A deep transfer learning framework for the automated assessment of corneal inflammation on in vivo confocal microscopy images
PURPOSE: Infiltration of activated dendritic cells and inflammatory cells in cornea represents an important marker for defining corneal inflammation. Deep transfer learning has presented a promising potential and is gaining more importance in computer assisted diagnosis. This study aimed to develop deep transfer learning models for automatic detection of activated dendritic cells and inflammatory cells using in vivo confocal microscopy images.
METHODS: A total of 3453 images was used to train the models. External validation was performed on an independent test set of 558 images. A ground-truth label was assigned to each image by a panel of cornea specialists. We constructed a deep transfer learning network that consisted of a pre-trained network and an adaptation layer. In this work, five pre-trained networks were considered, namely VGG-16, ResNet-101, Inception V3, Xception, and Inception-ResNet V2. The performance of each transfer network was evaluated by calculating the area under the curve (AUC) of receiver operating characteristic, accuracy, sensitivity, specificity, and G mean.

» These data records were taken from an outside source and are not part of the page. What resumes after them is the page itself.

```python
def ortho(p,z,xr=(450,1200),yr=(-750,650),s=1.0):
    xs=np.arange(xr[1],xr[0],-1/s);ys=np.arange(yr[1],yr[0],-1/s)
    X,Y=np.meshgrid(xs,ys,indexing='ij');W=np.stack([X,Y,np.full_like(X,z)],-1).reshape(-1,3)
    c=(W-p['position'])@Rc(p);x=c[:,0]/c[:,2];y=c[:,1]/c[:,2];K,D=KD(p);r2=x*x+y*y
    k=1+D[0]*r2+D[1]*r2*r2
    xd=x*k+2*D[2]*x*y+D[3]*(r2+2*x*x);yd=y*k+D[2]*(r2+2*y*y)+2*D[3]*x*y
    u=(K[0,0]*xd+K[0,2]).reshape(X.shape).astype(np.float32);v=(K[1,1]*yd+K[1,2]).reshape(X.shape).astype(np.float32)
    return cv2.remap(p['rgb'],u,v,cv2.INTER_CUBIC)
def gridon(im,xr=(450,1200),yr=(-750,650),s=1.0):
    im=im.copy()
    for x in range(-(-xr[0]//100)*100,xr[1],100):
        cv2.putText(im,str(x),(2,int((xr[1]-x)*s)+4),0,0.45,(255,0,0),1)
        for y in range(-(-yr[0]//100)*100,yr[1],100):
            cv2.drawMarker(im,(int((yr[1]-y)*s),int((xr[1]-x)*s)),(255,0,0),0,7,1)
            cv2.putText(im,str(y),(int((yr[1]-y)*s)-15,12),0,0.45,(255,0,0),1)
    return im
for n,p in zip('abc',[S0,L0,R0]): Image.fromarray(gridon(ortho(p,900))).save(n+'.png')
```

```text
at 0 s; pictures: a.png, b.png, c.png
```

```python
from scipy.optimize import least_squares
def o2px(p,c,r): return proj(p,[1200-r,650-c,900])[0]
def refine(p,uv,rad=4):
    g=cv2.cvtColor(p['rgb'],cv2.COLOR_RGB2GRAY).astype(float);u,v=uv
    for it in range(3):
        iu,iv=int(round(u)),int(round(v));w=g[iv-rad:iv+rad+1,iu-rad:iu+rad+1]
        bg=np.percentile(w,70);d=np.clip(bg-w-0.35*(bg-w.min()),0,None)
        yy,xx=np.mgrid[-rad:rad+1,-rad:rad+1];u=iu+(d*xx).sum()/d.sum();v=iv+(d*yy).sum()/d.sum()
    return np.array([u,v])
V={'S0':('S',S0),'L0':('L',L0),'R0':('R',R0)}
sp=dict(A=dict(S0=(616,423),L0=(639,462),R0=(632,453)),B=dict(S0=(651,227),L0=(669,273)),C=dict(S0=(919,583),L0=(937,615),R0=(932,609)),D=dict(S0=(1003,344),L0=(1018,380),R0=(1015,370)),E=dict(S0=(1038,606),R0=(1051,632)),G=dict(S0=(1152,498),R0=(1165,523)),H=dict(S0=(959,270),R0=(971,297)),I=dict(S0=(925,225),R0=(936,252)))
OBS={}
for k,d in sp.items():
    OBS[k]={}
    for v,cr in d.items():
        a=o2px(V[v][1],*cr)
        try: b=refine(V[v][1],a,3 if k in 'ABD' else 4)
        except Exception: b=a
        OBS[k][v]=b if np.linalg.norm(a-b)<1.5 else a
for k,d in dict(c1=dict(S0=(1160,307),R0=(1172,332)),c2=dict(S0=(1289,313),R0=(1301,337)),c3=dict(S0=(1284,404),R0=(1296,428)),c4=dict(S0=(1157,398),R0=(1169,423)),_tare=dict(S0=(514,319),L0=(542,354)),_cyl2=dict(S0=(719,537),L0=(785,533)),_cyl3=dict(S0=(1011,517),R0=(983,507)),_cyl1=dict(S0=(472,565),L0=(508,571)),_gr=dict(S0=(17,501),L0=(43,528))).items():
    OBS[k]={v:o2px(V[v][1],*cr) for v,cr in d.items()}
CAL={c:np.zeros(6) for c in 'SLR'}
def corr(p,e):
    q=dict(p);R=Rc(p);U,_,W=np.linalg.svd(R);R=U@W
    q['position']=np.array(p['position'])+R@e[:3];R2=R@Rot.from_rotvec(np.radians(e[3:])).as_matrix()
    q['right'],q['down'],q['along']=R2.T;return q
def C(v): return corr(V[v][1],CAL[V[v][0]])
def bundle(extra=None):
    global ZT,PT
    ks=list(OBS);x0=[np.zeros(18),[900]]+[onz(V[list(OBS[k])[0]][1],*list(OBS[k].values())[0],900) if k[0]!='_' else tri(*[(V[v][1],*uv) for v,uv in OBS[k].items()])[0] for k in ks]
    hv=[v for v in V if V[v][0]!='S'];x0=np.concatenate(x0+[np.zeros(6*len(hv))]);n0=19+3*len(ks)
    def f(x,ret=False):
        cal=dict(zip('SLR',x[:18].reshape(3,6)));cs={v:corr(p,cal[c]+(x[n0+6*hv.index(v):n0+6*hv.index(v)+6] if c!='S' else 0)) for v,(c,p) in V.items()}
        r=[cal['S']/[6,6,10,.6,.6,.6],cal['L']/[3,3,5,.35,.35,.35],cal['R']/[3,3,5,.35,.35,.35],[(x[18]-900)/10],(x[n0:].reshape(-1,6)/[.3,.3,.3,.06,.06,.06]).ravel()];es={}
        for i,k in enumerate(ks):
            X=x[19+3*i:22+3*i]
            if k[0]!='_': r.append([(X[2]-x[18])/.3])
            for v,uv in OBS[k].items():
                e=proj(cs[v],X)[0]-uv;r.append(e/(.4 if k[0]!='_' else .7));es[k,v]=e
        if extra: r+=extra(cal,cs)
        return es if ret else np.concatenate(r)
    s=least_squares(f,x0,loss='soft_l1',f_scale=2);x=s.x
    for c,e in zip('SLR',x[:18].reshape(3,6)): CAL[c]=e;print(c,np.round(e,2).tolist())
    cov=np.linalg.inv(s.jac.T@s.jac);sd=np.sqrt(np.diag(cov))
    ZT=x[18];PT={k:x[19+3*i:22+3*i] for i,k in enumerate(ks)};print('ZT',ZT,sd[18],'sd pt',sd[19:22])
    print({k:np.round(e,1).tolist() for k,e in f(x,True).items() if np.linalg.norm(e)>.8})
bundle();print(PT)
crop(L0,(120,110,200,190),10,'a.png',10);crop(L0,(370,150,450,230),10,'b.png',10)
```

RESULTS: The best performance was achieved by Inception-ResNet V2 transfer model. In the validation set, the best transfer system achieved an AUC of 0.9646 (P<0.001) in identifying activated dendritic cells (accuracy, 0.9319; sensitivity, 0.8171; specificity, 0.9517; and G mean, 0.8872), and 0.9901 (P<0.001) in identifying inflammatory cells (accuracy, 0.9767; sensitivity, 0.9174; specificity, 0.9931; and G mean, 0.9545).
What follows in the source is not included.